Mastermind of $1 billion spinal surgery fraud hid millions from government, DOJ says

 In blog, Crime News: Los Angeles Daily News

Mastermind of $1 billion spinal surgery fraud hid millions from government, DOJ says

by Teri Sforza

The imprisoned mastermind of a $1 billion spinal surgery scam faces new federal charges that he violated a court order to forfeit his classic car collection, including an iconic 1965 Aston Martin made famous by fictional British spy James Bond.

Michael Drobot, who operated Pacific Hospital Long Beach, has agreed to plead guilty to charges of wire fraud, engaging in monetary transactions in property derived from unlawful activity and criminal contempt of court.

Drobot, 74, formerly of Corona del Mar, is serving a five-year sentence at Taft Correctional Institution in Kern County. He faces a maximum sentence of 50 years in federal prison on the new charges, and will be arraigned in coming weeks in U.S. District Court in Santa Ana, according to the Department of Justice.

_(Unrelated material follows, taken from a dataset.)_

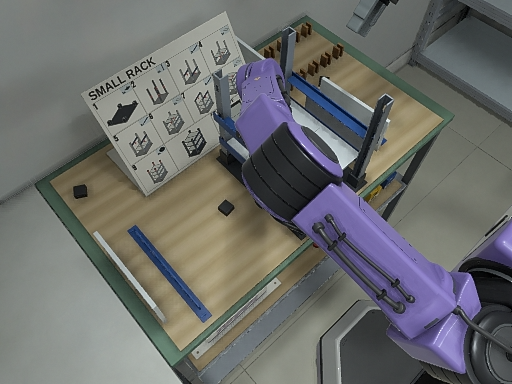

Drobot’s attorney did not immediately respond to requests for comment.

Drobot, 74, pleaded guilty in 2014 to orchestrating a scheme authorities dubbed Operation Spinal Cap, which paid more than $50 million in bribes to doctors and other health professionals in exchange for steering spinal surgeries and other procedures to his hospital. Former state Sen. Ron Calderon also was convicted of taking bribes from Drobot.

A 1965 Aston Martin from Sotheby’s catalog

As part of his plea, Drobot was ordered by the court to forfeit $10 million to the United States government. So the Aston Martin on the auction block in August 2018 — along with his 1958 Porsche and his 1971 Mercedes-Benz — was a penance of sorts, helping to fulfill that obligation and provide restitution to victims.

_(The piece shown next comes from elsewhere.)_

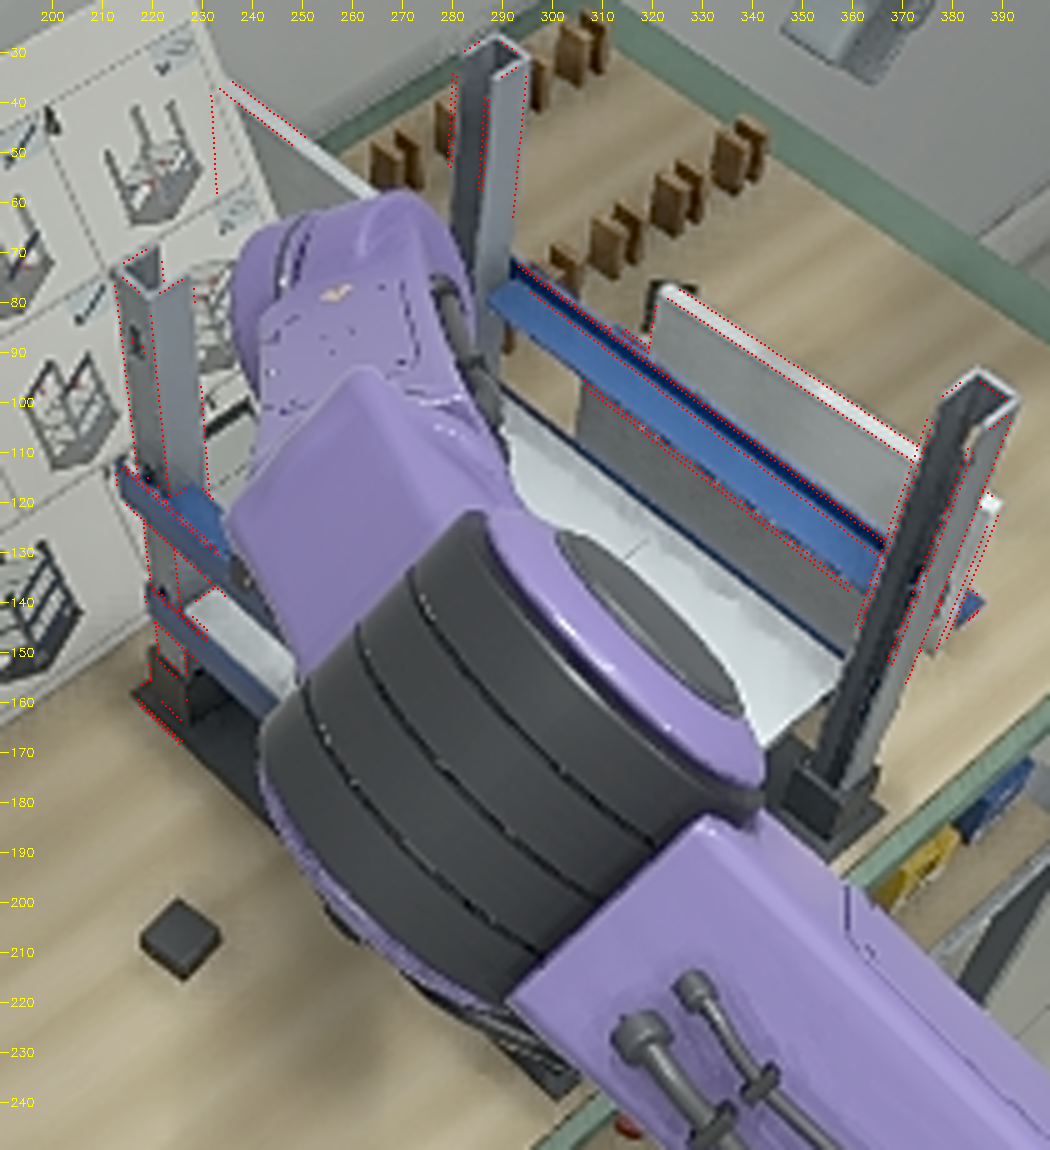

The Aston alone was valued by RM Sotheby’s auctioneers at $1.2 million to $1.4 million, and ultimately sold for $1.5 million.

But rather than forwarding sale proceeds to the government, as promised, Drobot disobeyed the court order and illegally kept the proceeds for himself, the U.S. Department of Justice said in court filings this week. (Drobot No. 1, Drobot No. 2).

Drobot conveyed an interest in the Aston Martin to the classic car auction company in exchange for a $1 million advance on the sale proceeds on June 22, 2018, the DOJ said. That $1 million was wired to Drobot’s bank account and used “for personal expenses and not to satisfy the court’s forfeiture order. Drobot further admitted to laundering the money via transfers to third parties,” the DOJ said.

In February, the DOJ seized Drobot’s interest in his Newport Beach home and Perris business property to help satisfy the order, said spokesman Ciaran McEvoy.

Prosecutors have charged 17 people, and won 10 convictions, as part of Operation Spinal Cap, the $1 billion health care fraud scheme Drobot spearheaded. The accused hail from Manhattan Beach, Newport Beach, Redondo Beach, Palos Verdes Estates, Santa Ana, San Clemente and many other cities.

Patients wait

Thousands of patients received surgeries at Pacific Hospital not knowing that Drobot had bribed their physician to perform their surgery at Pacific Hospital, prosecutors said in court documents.

“The patients believed that they were receiving conflict-free medical advice when, in fact, (Drobot) illegally incentivized their physician to perform the surgery at Pacific Hospital,” they wrote.

Waiting not so patiently in the wings now, as the government’s mammoth probe proceeds, are those patients, who seek redress.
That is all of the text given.